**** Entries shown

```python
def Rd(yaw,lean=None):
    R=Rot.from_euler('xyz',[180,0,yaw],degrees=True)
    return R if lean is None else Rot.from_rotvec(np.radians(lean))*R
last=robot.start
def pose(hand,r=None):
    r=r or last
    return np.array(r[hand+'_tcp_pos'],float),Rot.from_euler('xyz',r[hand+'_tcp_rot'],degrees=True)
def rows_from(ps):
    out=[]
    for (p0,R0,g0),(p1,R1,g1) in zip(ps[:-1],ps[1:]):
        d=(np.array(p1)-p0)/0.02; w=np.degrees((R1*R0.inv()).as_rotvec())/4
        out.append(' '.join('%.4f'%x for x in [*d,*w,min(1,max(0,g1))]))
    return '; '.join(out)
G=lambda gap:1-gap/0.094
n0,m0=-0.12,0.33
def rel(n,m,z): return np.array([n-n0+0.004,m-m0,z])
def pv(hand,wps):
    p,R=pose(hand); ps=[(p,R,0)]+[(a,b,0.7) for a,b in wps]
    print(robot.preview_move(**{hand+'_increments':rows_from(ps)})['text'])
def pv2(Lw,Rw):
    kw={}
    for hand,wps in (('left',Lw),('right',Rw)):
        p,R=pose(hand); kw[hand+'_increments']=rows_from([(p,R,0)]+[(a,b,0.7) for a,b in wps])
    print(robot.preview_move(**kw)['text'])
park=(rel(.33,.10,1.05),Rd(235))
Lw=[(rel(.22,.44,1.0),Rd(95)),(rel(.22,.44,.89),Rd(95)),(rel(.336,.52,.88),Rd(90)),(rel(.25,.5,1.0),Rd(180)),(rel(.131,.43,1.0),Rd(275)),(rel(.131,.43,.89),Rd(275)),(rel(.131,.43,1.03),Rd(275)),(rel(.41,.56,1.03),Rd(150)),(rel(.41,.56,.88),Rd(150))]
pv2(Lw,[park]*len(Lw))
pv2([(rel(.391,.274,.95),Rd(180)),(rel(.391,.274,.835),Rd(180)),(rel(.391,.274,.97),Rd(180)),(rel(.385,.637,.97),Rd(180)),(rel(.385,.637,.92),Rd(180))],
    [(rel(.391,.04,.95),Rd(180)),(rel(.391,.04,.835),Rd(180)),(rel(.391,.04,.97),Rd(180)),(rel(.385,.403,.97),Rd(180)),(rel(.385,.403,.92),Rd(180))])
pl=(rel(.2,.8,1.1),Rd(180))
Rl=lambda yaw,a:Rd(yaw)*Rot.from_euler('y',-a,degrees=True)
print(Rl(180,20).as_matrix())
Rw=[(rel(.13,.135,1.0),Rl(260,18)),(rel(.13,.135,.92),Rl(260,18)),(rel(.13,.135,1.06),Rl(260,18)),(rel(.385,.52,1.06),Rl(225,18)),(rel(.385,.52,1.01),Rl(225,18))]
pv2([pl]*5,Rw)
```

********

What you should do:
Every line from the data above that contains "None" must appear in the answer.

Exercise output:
def Rd(yaw,lean=None):
    return R if lean is None else Rot.from_rotvec(np.radians(lean))*R
def pose(hand,r=None):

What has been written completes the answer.